Départ en fanfare pour l’équipe de France sur la route d’un éventuel deuxième sacre européen de rang. Opposés pour leur entrée en lice, ce jeudi à l’Unity Arena d’Oslo, en Norvège (le tournoi se déroule également au Danemark et en Suède), les Bleus n’ont connu aucune difficulté (victoire 42-28) pour se défaire de leur premier – et modeste – adversaire : la République Tchèque. Jamais inquiétés par des Tchèques qui leur ont de surcroît grandement facilité la tâche en laissant beaucoup d’espaces dans leur défense et en perdant de nombreux ballons, les joueurs de Guillaume Gille ont déroulé pendant toute la soirée.

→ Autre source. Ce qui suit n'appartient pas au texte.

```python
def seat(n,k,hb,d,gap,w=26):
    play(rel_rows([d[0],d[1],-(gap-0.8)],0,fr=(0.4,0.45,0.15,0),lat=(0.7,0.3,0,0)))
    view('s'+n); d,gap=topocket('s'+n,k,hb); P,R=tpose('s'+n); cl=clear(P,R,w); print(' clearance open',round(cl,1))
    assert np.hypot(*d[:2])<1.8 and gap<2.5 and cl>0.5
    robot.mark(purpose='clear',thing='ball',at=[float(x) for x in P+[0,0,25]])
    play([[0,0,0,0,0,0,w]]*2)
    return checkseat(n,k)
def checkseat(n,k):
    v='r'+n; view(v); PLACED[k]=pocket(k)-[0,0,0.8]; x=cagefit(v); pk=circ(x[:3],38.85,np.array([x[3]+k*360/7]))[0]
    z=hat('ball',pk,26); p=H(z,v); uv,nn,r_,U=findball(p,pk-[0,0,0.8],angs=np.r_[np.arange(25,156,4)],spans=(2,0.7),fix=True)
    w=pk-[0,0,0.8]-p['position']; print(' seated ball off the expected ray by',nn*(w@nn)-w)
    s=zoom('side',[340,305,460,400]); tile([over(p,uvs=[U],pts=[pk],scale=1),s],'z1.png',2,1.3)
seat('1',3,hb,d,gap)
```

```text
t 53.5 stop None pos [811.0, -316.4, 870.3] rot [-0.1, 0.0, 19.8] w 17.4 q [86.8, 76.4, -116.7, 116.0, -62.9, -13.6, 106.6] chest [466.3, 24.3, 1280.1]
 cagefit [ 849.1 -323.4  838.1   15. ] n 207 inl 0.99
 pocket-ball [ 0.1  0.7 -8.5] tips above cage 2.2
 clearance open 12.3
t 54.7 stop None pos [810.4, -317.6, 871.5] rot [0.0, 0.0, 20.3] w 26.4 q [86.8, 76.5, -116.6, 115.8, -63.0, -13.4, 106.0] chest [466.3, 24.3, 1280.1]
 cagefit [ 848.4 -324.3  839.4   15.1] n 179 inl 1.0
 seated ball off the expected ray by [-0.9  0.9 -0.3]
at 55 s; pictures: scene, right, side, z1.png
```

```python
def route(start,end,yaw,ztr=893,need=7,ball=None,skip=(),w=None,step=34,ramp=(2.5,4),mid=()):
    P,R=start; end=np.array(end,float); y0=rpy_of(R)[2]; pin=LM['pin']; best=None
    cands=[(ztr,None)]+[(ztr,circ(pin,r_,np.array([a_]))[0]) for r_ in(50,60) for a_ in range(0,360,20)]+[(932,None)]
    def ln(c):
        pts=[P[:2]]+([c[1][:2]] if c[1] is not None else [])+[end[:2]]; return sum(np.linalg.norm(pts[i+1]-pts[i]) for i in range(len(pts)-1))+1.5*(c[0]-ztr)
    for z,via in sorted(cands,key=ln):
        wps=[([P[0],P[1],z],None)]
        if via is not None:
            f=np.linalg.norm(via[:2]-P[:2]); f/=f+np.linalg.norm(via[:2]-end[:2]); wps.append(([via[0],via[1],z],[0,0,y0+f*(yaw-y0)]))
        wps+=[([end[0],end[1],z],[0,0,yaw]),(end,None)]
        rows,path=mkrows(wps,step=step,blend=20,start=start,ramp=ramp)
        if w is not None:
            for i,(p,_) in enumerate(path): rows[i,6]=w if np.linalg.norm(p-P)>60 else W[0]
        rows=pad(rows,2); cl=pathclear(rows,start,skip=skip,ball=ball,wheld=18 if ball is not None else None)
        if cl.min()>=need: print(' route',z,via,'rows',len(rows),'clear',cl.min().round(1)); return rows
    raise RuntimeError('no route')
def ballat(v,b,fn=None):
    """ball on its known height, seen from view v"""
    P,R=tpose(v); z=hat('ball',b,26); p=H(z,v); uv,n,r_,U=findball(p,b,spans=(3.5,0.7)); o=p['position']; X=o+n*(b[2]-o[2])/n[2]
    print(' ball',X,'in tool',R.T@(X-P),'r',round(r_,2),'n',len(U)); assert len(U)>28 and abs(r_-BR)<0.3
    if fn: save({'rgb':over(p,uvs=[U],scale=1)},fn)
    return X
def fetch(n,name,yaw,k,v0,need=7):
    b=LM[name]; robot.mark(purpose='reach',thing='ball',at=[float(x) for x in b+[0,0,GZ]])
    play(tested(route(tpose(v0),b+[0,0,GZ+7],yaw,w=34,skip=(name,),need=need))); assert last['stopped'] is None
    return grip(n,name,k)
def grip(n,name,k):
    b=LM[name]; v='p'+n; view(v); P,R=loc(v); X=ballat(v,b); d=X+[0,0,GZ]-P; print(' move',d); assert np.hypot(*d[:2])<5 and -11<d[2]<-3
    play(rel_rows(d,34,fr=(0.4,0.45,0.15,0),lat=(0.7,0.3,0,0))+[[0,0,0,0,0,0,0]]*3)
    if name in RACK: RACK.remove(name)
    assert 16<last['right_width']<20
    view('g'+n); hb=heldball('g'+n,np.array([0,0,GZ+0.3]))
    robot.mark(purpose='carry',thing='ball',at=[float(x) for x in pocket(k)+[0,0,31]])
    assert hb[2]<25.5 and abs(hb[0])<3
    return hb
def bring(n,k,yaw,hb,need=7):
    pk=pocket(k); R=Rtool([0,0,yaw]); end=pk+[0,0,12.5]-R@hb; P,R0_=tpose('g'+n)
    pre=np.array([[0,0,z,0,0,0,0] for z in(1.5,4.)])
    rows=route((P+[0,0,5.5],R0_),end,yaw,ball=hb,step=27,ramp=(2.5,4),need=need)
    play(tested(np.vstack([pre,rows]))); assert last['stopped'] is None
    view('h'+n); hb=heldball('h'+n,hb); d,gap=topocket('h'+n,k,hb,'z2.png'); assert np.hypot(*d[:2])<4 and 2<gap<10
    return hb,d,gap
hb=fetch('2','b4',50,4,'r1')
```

Avant une seconde mi-temps au cours de laquelle les tenants du titre n’ont cessé d’augmenter leur avance, qui a atteint les quinze buts au plus fort de la domination des Bleus dans ce premier match, la France avait déjà dominé nettement les débats. Melvyn Richardson, Elohim Prandi, tout de suite efficace lui aussi et élu ensuite joueur du match, et Dylan Nahi, sur un premier ballon gratté, avaient tout de suite montré la voie à suivre aux champions d’Europe sortants, qui ont d’ailleurs entamé la rencontre sur un 6-0, le premier but tchèque intervenant uniquement au bout de cinq minutes de jeu.

Zaepfel et Peleka ont réussi leurs grands débuts

La suite a été du même acabit pour des Français lancés sur des bases folles avec 14 buts marqués après autant de minutes de jeu, mais qui avait finalement regagné les vestiaires avec six longueurs d’avance uniquement (20-14) après une grosse baisse de régime. Ce sera la seule dans ce match pour les Français et un Melvyn Richardson qui en a profité pour marquer son 300e but chez les Bleus, tandis que Benoît Kounkoud a, lui, atteint (puis dépassé) les 100 réalisations en sélection.

Entré en jeu en fin de match à la place d’un Aymeric Minne qui avait inscrit le premier but du second acte mais s’est blessé (à une cuisse) par la suite, Aymeric Zaepfel, rappelé au dernier moment après le forfait de Nedim Remili, a quant à lui réussi, au même titre qu’un autre jeune Wallem Peleka, ses grands débuts internationaux (NDLR : Il n’avait encore jamais été sélectionné dans un match officiel). Une première bonne copie en somme pour ces Français qui ont relégué jeudi les Tchèques à quatorze buts (NDLR : Les Français n’avaient plus marqué plus de 40 buts dans un match de l’Euro depuis douze ans) et devront confirmer samedi face à l’Ukraine cette première sortie victorieuse et probante. Un match a priori largement dans les cordes des tenants du titre de nouveau.